Changes in the cash flow valuation only make minor impacts in the valuation because there is no EBITDA multiple. When using an EBITDA multiple, any change in earnings significantly impacts the valuation. If Regent Communications believes that the DCF rate should be strongly debated, then something else to look at is corporate overhead. The following is a table of corporate overhead of their comparable companies.
Corporate Overhead, as a percentage of revenue
Beasley Broadcast Group (BBGI)
Cumulus Media (CMLS)
Emmis Comm. (EMMS)
Entercom Comm. (ETM)
Radio One (ROIAK)
Saga Comm. (SGA)
Salem Comm. (SALM)
Spanish Broadcasting System (SBSA)
Group Average: 6.91%
Regent’s Corporate Overhead: 8.7%
This means that Regent is spending 26% more on corporate overhead than their peers. They are 7.6% higher than the nearest company (Cumulus) and 44% greater than Entercom, again, as a percentage of revenue. With annual revenues between 84M-98M, 1.79% of difference results in a $1.5M-$1.75M expense. Using the 11.02 EBITDA multiple from all 8 companies being included in the valuation, this is $16.5M-$19.3M lost in the valuation. If Regent was to lower this below industry averages, then the valuation would increase even more than that.

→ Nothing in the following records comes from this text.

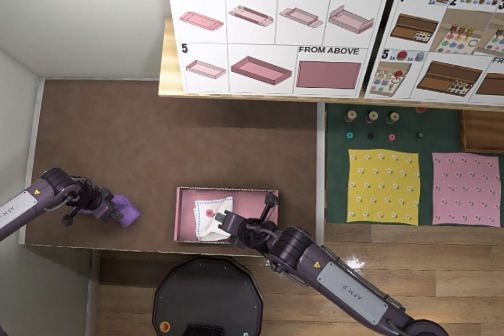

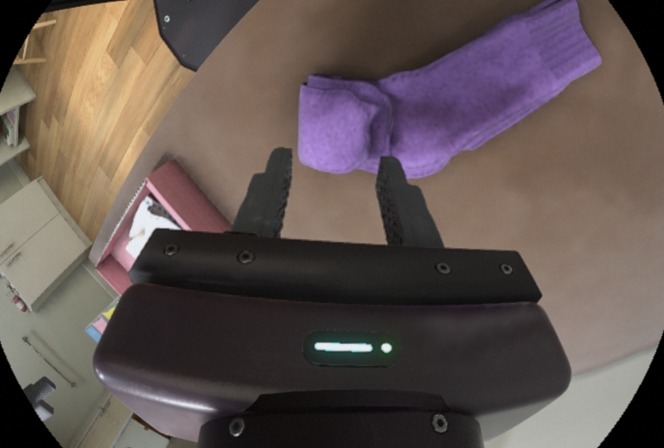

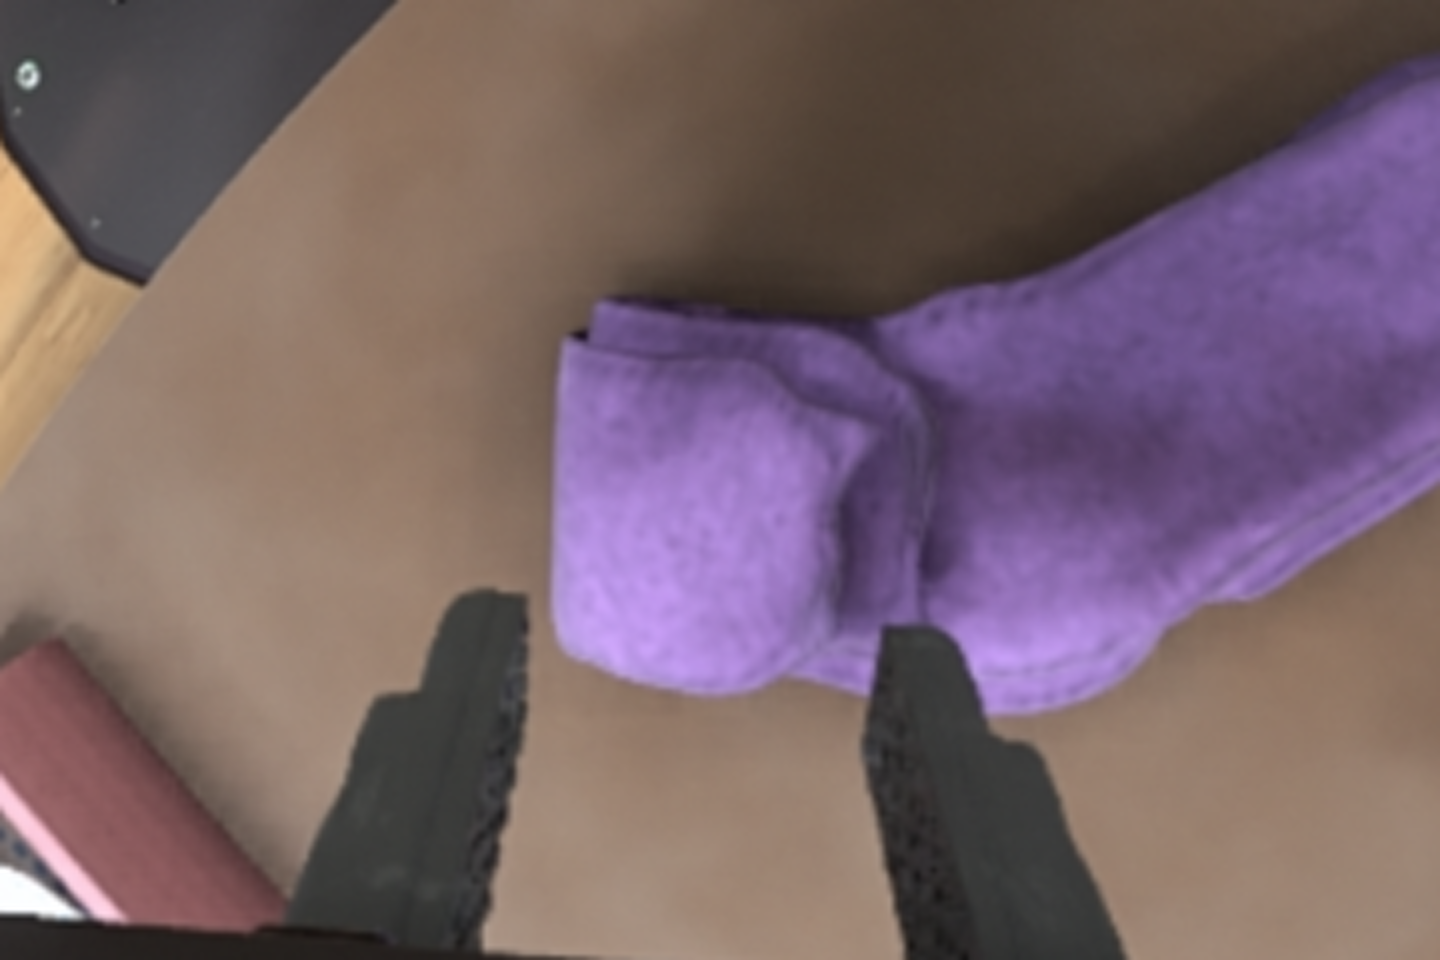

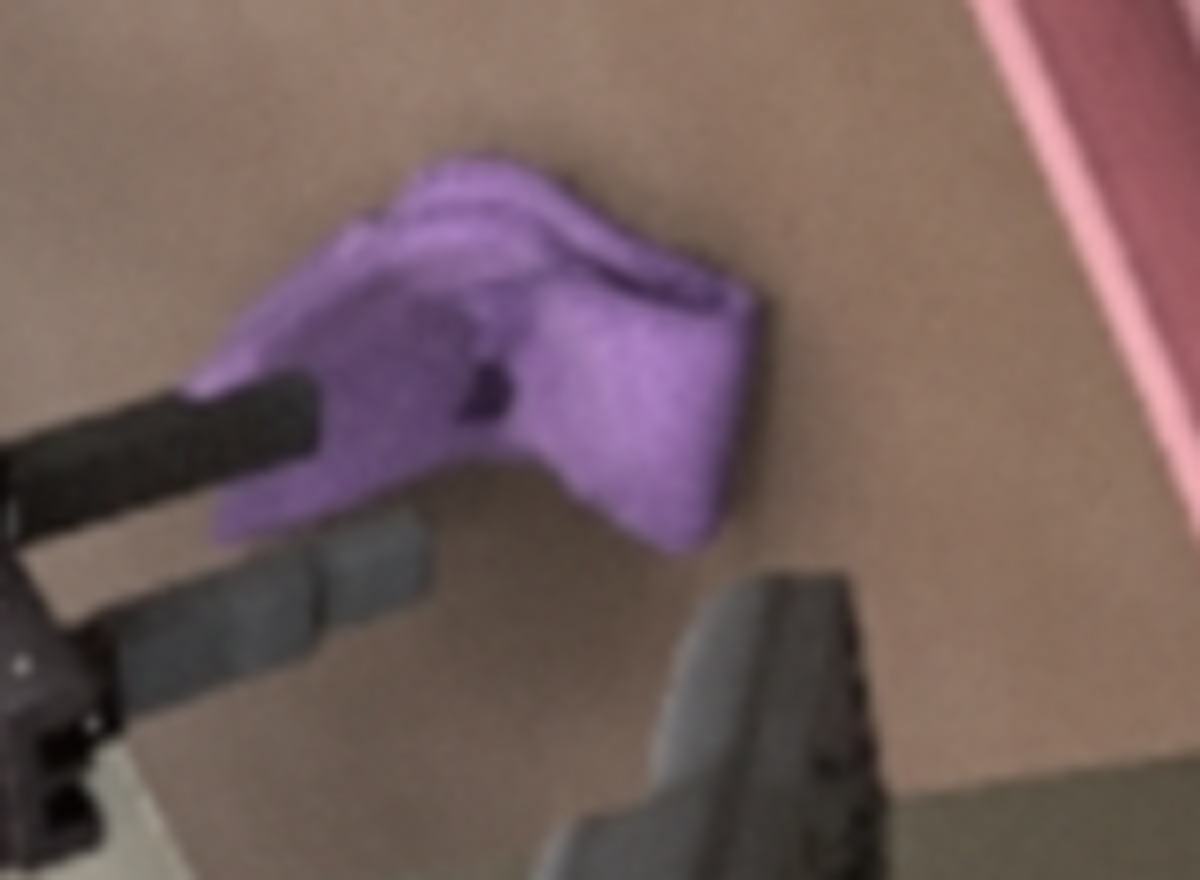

Finally, it is interesting to note that William Stakelin and Anthony Vasconcellos, CEO and CFO, respectfully, own 2.61% of the company with out of the money options removed. After this plan, they will have 8% of the newly formed company with $86M of less debt. In addition, they get the current portion cashed out with 3% of the $5.5M allocated for shareholders.
This case becomes even more interesting when you realize that under docket #0051, the company requires a 30-day notice before significant holders make changes to their ownership. With such a short bankruptcy, this does not leave a reasonable time frame for anyone to take a position and pursue legal action. For the activist in this case, it could very well mean that without an increased position, he cannot justify certain legal expenses that he would otherwise be interested in hiring. It also means that any new activists will also be severely restricted. Ask yourself this – if Regent’s team believes their valuation is correct, why would they put restrictions on ownership of the security?
Overall, with a restriction on buying shares, executives getting large portions of the new company, and all current shareholders losing equity, this case is far from clear. The companies chosen in the valuation have not been fairly chosen, and in fact, support the debt holders owning the entirety of the new equity. I did attempt to contact Regent Communications for a comment on this story, however I was told that both the CEO and CFO were not available. Without their input, I was only able to analyze their legal filings and not get their feedback on these points.

Disclosure: At the time of original publication, Gupta did not have any position. However, shortly after, he took a long position.